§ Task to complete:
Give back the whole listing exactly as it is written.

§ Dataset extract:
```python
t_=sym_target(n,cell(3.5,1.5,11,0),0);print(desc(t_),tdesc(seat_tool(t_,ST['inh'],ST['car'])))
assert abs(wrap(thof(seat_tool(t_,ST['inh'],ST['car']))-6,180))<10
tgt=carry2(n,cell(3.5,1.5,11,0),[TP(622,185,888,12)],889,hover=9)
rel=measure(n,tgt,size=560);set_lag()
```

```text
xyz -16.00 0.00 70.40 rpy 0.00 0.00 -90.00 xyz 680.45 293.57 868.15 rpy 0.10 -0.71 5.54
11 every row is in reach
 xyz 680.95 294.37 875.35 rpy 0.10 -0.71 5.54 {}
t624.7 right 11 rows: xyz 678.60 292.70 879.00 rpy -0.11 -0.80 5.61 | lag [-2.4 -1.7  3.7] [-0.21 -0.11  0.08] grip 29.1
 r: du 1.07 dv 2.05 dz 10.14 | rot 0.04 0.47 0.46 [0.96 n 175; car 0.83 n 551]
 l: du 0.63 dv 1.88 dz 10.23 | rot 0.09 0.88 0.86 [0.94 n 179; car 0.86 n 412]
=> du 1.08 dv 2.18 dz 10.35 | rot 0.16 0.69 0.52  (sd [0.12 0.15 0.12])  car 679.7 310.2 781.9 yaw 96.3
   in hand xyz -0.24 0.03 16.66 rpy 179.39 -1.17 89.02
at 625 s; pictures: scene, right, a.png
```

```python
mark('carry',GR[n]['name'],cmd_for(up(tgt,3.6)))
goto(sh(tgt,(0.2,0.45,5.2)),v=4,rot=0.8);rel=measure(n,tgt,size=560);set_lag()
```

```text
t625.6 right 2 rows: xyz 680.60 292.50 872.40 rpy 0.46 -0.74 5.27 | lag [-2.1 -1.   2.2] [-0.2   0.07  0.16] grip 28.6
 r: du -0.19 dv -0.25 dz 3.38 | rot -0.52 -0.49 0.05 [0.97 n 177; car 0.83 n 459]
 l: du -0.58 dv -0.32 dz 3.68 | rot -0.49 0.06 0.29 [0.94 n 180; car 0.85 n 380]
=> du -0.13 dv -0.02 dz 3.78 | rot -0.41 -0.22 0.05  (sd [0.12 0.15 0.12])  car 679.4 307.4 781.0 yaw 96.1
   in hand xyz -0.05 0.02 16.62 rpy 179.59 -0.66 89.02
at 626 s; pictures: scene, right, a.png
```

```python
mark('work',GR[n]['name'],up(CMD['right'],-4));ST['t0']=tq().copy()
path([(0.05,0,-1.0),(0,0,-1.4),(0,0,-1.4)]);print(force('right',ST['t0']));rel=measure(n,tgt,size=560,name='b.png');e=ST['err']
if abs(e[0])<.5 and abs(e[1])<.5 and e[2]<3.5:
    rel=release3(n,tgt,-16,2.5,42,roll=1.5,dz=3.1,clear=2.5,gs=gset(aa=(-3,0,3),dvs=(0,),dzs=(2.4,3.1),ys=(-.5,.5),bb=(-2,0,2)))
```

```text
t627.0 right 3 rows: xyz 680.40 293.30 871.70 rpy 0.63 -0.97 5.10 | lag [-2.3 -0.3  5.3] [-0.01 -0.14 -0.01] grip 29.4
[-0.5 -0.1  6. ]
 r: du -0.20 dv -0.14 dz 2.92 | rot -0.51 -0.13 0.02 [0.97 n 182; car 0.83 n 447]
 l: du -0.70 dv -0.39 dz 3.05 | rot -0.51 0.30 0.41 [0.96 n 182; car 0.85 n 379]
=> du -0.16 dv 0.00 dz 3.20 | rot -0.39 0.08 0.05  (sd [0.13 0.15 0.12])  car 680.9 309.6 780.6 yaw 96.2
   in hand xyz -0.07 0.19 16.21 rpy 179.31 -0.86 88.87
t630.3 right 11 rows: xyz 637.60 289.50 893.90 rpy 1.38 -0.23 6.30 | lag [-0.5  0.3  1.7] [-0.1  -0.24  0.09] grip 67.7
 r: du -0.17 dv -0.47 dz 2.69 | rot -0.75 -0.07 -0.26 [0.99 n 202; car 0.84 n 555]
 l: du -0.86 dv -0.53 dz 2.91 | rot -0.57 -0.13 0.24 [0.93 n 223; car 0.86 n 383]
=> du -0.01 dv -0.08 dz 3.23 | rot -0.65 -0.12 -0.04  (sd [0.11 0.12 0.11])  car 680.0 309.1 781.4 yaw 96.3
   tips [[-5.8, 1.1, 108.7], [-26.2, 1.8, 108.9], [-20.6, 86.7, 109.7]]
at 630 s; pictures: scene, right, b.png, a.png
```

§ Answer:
```python
t_=sym_target(n,cell(3.5,1.5,11,0),0);print(desc(t_),tdesc(seat_tool(t_,ST['inh'],ST['car'])))
assert abs(wrap(thof(seat_tool(t_,ST['inh'],ST['car']))-6,180))<10
tgt=carry2(n,cell(3.5,1.5,11,0),[TP(622,185,888,12)],889,hover=9)
rel=measure(n,tgt,size=560);set_lag()
```

```text
xyz -16.00 0.00 70.40 rpy 0.00 0.00 -90.00 xyz 680.45 293.57 868.15 rpy 0.10 -0.71 5.54
11 every row is in reach
 xyz 680.95 294.37 875.35 rpy 0.10 -0.71 5.54 {}
t624.7 right 11 rows: xyz 678.60 292.70 879.00 rpy -0.11 -0.80 5.61 | lag [-2.4 -1.7  3.7] [-0.21 -0.11  0.08] grip 29.1
 r: du 1.07 dv 2.05 dz 10.14 | rot 0.04 0.47 0.46 [0.96 n 175; car 0.83 n 551]
 l: du 0.63 dv 1.88 dz 10.23 | rot 0.09 0.88 0.86 [0.94 n 179; car 0.86 n 412]
=> du 1.08 dv 2.18 dz 10.35 | rot 0.16 0.69 0.52  (sd [0.12 0.15 0.12])  car 679.7 310.2 781.9 yaw 96.3
   in hand xyz -0.24 0.03 16.66 rpy 179.39 -1.17 89.02
at 625 s; pictures: scene, right, a.png
```

```python
mark('carry',GR[n]['name'],cmd_for(up(tgt,3.6)))
goto(sh(tgt,(0.2,0.45,5.2)),v=4,rot=0.8);rel=measure(n,tgt,size=560);set_lag()
```

```text
t625.6 right 2 rows: xyz 680.60 292.50 872.40 rpy 0.46 -0.74 5.27 | lag [-2.1 -1.   2.2] [-0.2   0.07  0.16] grip 28.6
 r: du -0.19 dv -0.25 dz 3.38 | rot -0.52 -0.49 0.05 [0.97 n 177; car 0.83 n 459]
 l: du -0.58 dv -0.32 dz 3.68 | rot -0.49 0.06 0.29 [0.94 n 180; car 0.85 n 380]
=> du -0.13 dv -0.02 dz 3.78 | rot -0.41 -0.22 0.05  (sd [0.12 0.15 0.12])  car 679.4 307.4 781.0 yaw 96.1
   in hand xyz -0.05 0.02 16.62 rpy 179.59 -0.66 89.02
at 626 s; pictures: scene, right, a.png
```

```python
mark('work',GR[n]['name'],up(CMD['right'],-4));ST['t0']=tq().copy()
path([(0.05,0,-1.0),(0,0,-1.4),(0,0,-1.4)]);print(force('right',ST['t0']));rel=measure(n,tgt,size=560,name='b.png');e=ST['err']
if abs(e[0])<.5 and abs(e[1])<.5 and e[2]<3.5:
    rel=release3(n,tgt,-16,2.5,42,roll=1.5,dz=3.1,clear=2.5,gs=gset(aa=(-3,0,3),dvs=(0,),dzs=(2.4,3.1),ys=(-.5,.5),bb=(-2,0,2)))
```

```text
t627.0 right 3 rows: xyz 680.40 293.30 871.70 rpy 0.63 -0.97 5.10 | lag [-2.3 -0.3  5.3] [-0.01 -0.14 -0.01] grip 29.4
[-0.5 -0.1  6. ]
 r: du -0.20 dv -0.14 dz 2.92 | rot -0.51 -0.13 0.02 [0.97 n 182; car 0.83 n 447]
 l: du -0.70 dv -0.39 dz 3.05 | rot -0.51 0.30 0.41 [0.96 n 182; car 0.85 n 379]
=> du -0.16 dv 0.00 dz 3.20 | rot -0.39 0.08 0.05  (sd [0.13 0.15 0.12])  car 680.9 309.6 780.6 yaw 96.2
   in hand xyz -0.07 0.19 16.21 rpy 179.31 -0.86 88.87
t630.3 right 11 rows: xyz 637.60 289.50 893.90 rpy 1.38 -0.23 6.30 | lag [-0.5  0.3  1.7] [-0.1  -0.24  0.09] grip 67.7
 r: du -0.17 dv -0.47 dz 2.69 | rot -0.75 -0.07 -0.26 [0.99 n 202; car 0.84 n 555]
 l: du -0.86 dv -0.53 dz 2.91 | rot -0.57 -0.13 0.24 [0.93 n 223; car 0.86 n 383]
=> du -0.01 dv -0.08 dz 3.23 | rot -0.65 -0.12 -0.04  (sd [0.11 0.12 0.11])  car 680.0 309.1 781.4 yaw 96.3
   tips [[-5.8, 1.1, 108.7], [-26.2, 1.8, 108.9], [-20.6, 86.7, 109.7]]
at 630 s; pictures: scene, right, b.png, a.png
```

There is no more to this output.